The SEHGNN model proposed in this study emphasizes the impact of each hyperedge and achieved a high anxiety disorder classification accuracy of 94.1% with the help of ensemble learning. The method utilizes the SEHGNN-BHT framework to process multimodal data, and experimental results demonstrated that the SEHGNN model outperformed other deep learning-based models within the limited regions of the limbic system. Furthermore, through t-tests and Multivariate Analysis of Variance (MANOVA) for biomarker detection, the biomarkers identified by the SEHGNN model aligned with recent research findings, highlighting the method’s interpretability and its potential in uncovering the developmental mechanisms of anxiety disorders.

Research Highlights

1. High Classification Accuracy: The SEHGNN model achieved an accuracy of 94.1% in anxiety disorder classification, significantly outperforming other deep learning-based models.
2. Biomarker Identification: The SEHGNN model successfully identified biomarkers associated with anxiety disorders, providing new perspectives for disease diagnosis and treatment.
3. Subspace-Enhanced Hypergraph Convolution Operation: By introducing a learnable weight matrix, the SEHGNN model adaptively enhanced the impact of hyperedges, improving the effectiveness of feature extraction.
4. Ensemble Learning Strategy: By running the SEHGNN-BHT framework multiple times and using a majority voting strategy, the research team further enhanced the model’s classification performance.

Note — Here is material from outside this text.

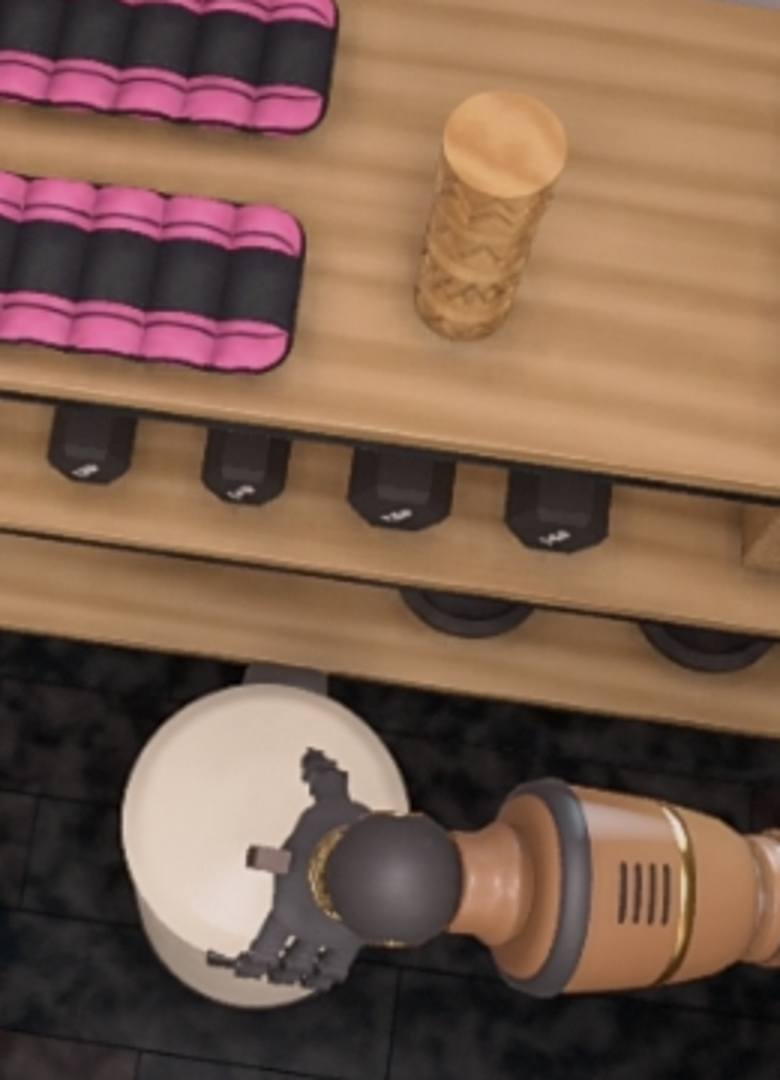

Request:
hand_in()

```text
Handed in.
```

Other Valuable Information

The research team also conducted hyperparameter tuning experiments and found that selecting 10 brain regions as typical multimodal data yielded the best classification performance. Additionally, the research team quantified the contribution of each region to anxiety disorder classification through subspace signal decomposition, further validating the effectiveness of the SEHGNN model.

This study provides new tools and methods for the diagnosis and treatment of anxiety disorders, holding significant scientific value and application prospects.